Anyways, it's all now over.

I just have to accept the fact, that my life is the way it is and probably for ever will be...

After being in the ice cream parlor for a long time, I got up and made my way home. I looked at my cell phone and had 10 past calls from my mother, shit she must have noticed that I wasn't in my room anymore.

Jap now I really don't want to go home.

———

"Where the hell have you been ? Have you looked at the time ?" my mother said just as i stepped on the doorstep. She was so mad, her face was red from the anger she had inside.
I looked at the time and it was already 12pm, well that was the longest time that I was out with a friend, in a very long time.

Good job Madellaine.

"Hello ?" My mother said, dragging me out of my thoughts.

"I was out." I said shrugging my shoulders.

"Yes, that's what I noticed, but what did I tell you, not to go out right? "

"Maybe" I said, really not in the mood to argue with her again.
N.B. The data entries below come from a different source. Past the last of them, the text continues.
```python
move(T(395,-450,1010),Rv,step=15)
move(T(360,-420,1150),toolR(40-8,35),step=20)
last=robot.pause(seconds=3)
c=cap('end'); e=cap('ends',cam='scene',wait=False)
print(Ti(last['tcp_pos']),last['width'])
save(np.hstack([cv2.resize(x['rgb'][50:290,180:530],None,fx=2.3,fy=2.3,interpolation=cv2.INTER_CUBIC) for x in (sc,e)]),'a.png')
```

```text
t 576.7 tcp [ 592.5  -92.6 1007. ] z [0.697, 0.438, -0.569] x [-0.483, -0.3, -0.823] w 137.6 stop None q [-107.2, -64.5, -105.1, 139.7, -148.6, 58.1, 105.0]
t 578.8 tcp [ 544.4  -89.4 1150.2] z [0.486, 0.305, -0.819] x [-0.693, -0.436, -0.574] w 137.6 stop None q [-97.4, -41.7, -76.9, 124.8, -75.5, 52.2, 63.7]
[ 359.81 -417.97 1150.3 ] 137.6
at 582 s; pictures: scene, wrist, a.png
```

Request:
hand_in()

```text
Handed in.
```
I was about to going up the stairs when she grabbed my arm.

"Listen to me, your disobedience is enough for me, I don't tolerate your attitude anymore, okay ?
Go up to your room now."

I just looked at her in disbelief, my attitude ? Pff what the fuck am I supposed to do, when my own mother is treating me like a fragile thing.

I just walked up the stairs, cuz I was very tired and also didn't feel that well.

I texted Izzy that I'm safe at home. She answered me a few minutes later.

Izzy: So what did your mom said, to being out that late ?

Madellaine: Let's put it this way, my heart rate wasn't the one that increased this time...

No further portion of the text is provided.